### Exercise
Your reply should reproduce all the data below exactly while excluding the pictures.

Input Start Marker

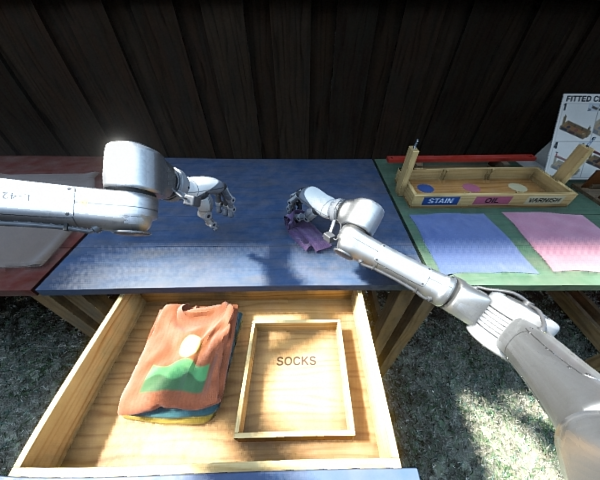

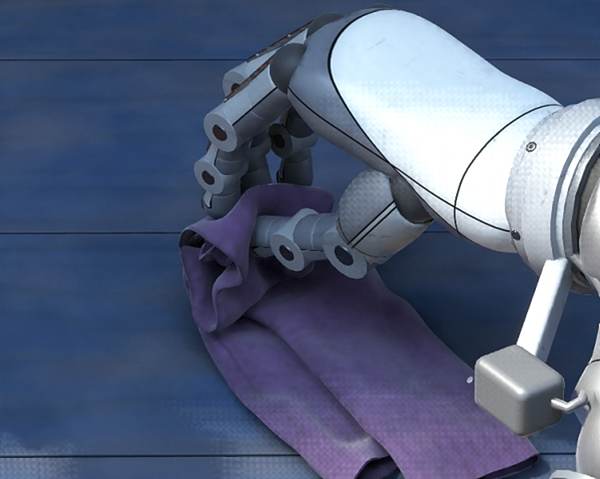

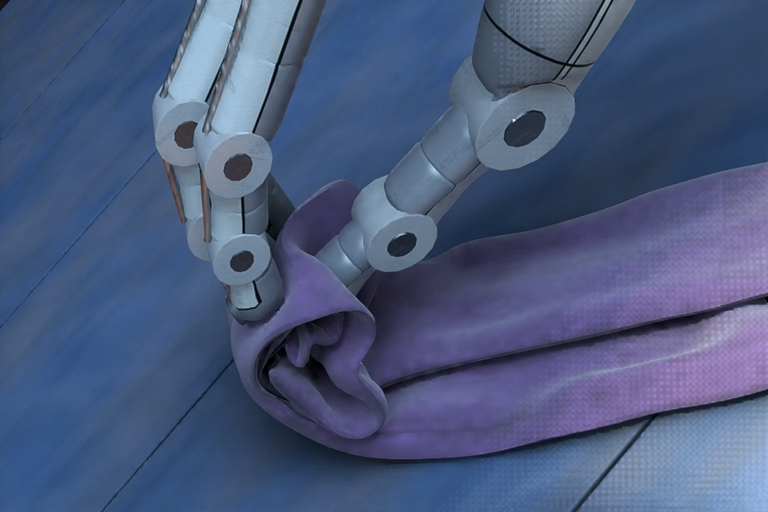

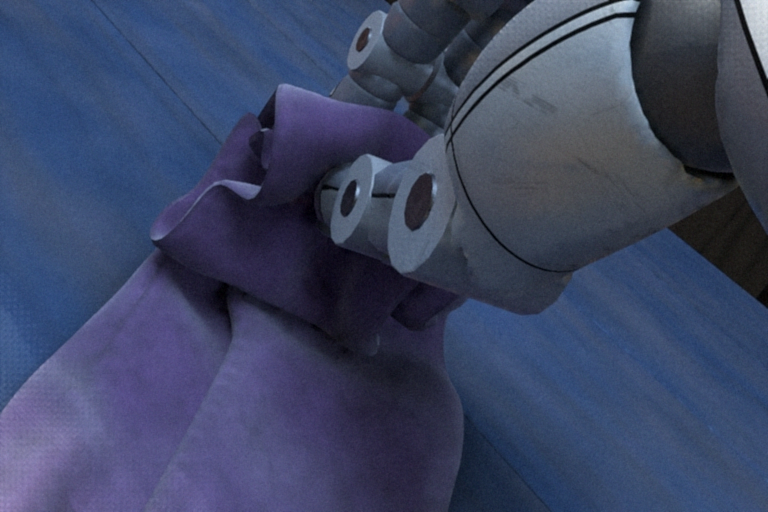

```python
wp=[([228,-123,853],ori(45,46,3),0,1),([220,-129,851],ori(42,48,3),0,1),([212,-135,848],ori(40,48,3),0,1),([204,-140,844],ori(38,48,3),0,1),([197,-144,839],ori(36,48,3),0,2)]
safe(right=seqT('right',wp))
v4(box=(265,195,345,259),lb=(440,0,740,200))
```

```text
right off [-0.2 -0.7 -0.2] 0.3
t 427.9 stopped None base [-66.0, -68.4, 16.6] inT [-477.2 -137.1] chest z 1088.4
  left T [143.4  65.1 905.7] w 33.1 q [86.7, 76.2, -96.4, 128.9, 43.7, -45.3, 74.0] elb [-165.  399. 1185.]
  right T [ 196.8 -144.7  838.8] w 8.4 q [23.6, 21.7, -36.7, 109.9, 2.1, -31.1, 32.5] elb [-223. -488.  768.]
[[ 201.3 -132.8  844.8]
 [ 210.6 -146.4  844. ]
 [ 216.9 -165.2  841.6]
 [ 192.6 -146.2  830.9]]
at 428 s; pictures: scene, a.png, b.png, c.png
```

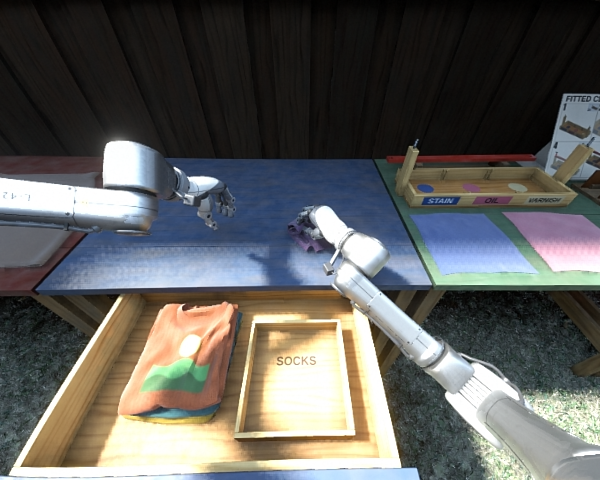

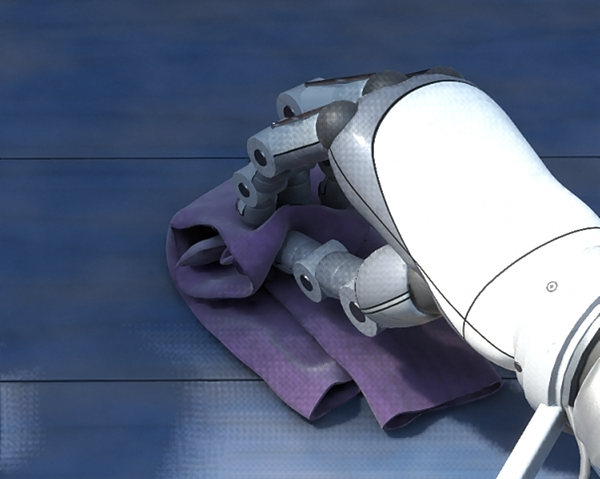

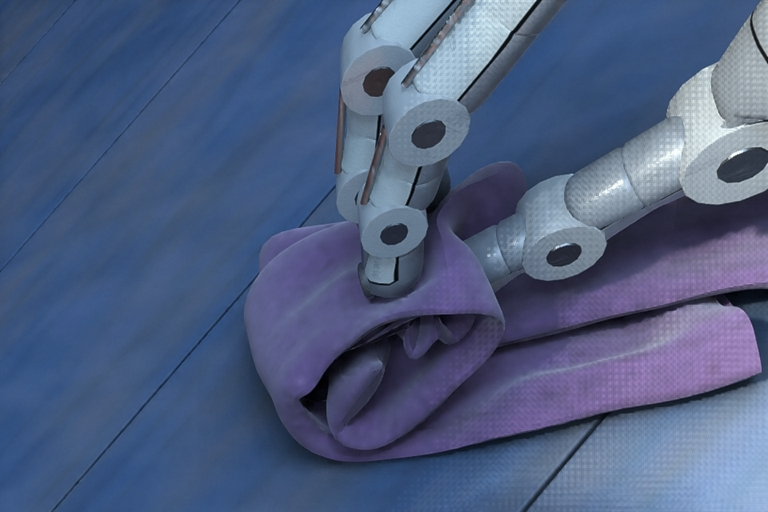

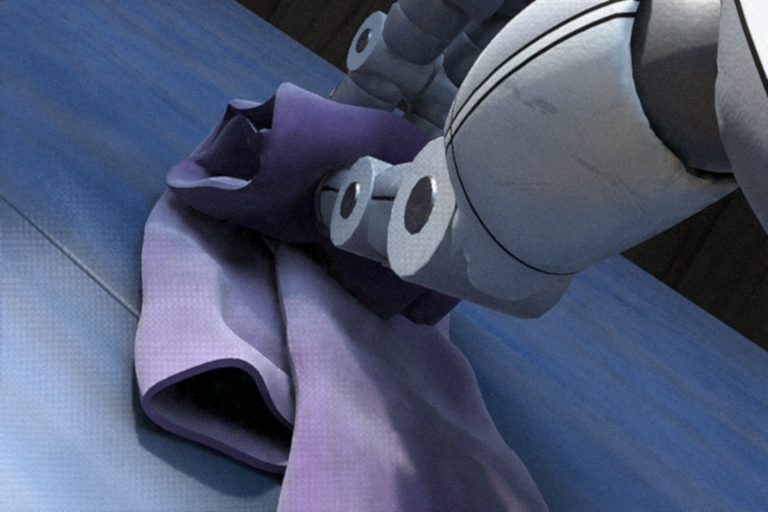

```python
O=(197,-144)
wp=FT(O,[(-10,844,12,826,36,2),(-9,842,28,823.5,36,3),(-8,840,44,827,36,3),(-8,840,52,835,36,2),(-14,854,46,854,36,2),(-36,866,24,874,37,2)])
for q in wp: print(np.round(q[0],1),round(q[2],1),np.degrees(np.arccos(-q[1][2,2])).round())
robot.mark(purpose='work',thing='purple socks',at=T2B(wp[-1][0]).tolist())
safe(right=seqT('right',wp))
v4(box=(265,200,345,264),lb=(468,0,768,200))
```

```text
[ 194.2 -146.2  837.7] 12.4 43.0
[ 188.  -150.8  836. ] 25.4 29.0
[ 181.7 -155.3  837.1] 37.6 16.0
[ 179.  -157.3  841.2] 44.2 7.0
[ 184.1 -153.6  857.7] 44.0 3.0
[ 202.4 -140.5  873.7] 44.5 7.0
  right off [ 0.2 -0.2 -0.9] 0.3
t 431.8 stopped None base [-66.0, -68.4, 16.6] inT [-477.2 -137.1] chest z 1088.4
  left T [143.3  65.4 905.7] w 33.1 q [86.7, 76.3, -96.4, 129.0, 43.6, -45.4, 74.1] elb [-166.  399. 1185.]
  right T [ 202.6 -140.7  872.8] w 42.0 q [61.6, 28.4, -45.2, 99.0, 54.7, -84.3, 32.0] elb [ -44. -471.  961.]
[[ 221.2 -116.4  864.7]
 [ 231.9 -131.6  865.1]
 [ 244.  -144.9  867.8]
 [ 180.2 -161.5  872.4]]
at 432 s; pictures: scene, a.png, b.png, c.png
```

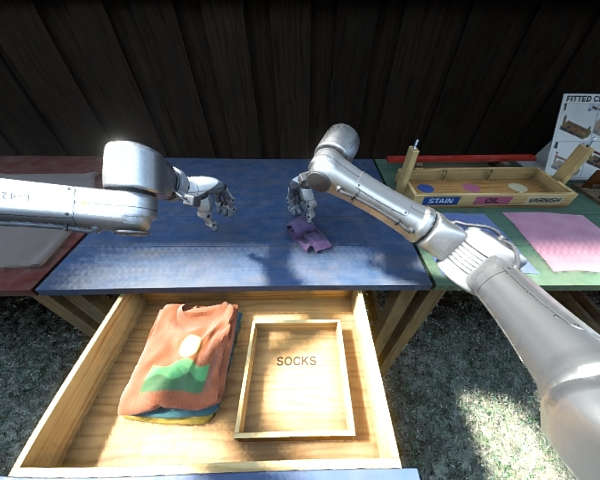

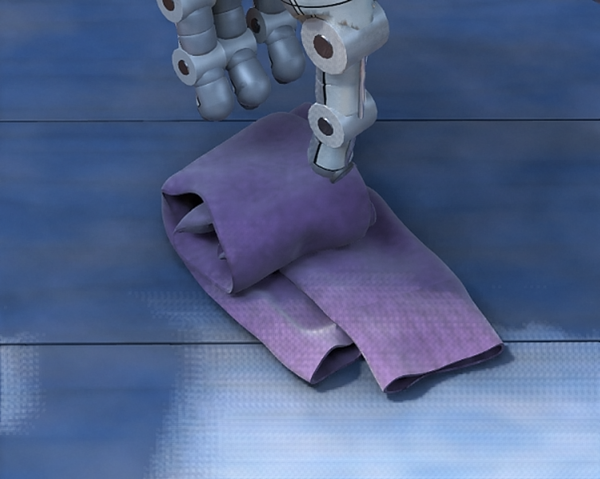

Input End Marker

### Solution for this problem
```python
wp=[([228,-123,853],ori(45,46,3),0,1),([220,-129,851],ori(42,48,3),0,1),([212,-135,848],ori(40,48,3),0,1),([204,-140,844],ori(38,48,3),0,1),([197,-144,839],ori(36,48,3),0,2)]
safe(right=seqT('right',wp))
v4(box=(265,195,345,259),lb=(440,0,740,200))
```

```text
right off [-0.2 -0.7 -0.2] 0.3
t 427.9 stopped None base [-66.0, -68.4, 16.6] inT [-477.2 -137.1] chest z 1088.4
  left T [143.4  65.1 905.7] w 33.1 q [86.7, 76.2, -96.4, 128.9, 43.7, -45.3, 74.0] elb [-165.  399. 1185.]
  right T [ 196.8 -144.7  838.8] w 8.4 q [23.6, 21.7, -36.7, 109.9, 2.1, -31.1, 32.5] elb [-223. -488.  768.]
[[ 201.3 -132.8  844.8]
 [ 210.6 -146.4  844. ]
 [ 216.9 -165.2  841.6]
 [ 192.6 -146.2  830.9]]
at 428 s; pictures: scene, a.png, b.png, c.png
```





```python
O=(197,-144)
wp=FT(O,[(-10,844,12,826,36,2),(-9,842,28,823.5,36,3),(-8,840,44,827,36,3),(-8,840,52,835,36,2),(-14,854,46,854,36,2),(-36,866,24,874,37,2)])
for q in wp: print(np.round(q[0],1),round(q[2],1),np.degrees(np.arccos(-q[1][2,2])).round())
robot.mark(purpose='work',thing='purple socks',at=T2B(wp[-1][0]).tolist())
safe(right=seqT('right',wp))
v4(box=(265,200,345,264),lb=(468,0,768,200))
```

```text
[ 194.2 -146.2  837.7] 12.4 43.0
[ 188.  -150.8  836. ] 25.4 29.0
[ 181.7 -155.3  837.1] 37.6 16.0
[ 179.  -157.3  841.2] 44.2 7.0
[ 184.1 -153.6  857.7] 44.0 3.0
[ 202.4 -140.5  873.7] 44.5 7.0
  right off [ 0.2 -0.2 -0.9] 0.3
t 431.8 stopped None base [-66.0, -68.4, 16.6] inT [-477.2 -137.1] chest z 1088.4
  left T [143.3  65.4 905.7] w 33.1 q [86.7, 76.3, -96.4, 129.0, 43.6, -45.4, 74.1] elb [-166.  399. 1185.]
  right T [ 202.6 -140.7  872.8] w 42.0 q [61.6, 28.4, -45.2, 99.0, 54.7, -84.3, 32.0] elb [ -44. -471.  961.]
[[ 221.2 -116.4  864.7]
 [ 231.9 -131.6  865.1]
 [ 244.  -144.9  867.8]
 [ 180.2 -161.5  872.4]]
at 432 s; pictures: scene, a.png, b.png, c.png
```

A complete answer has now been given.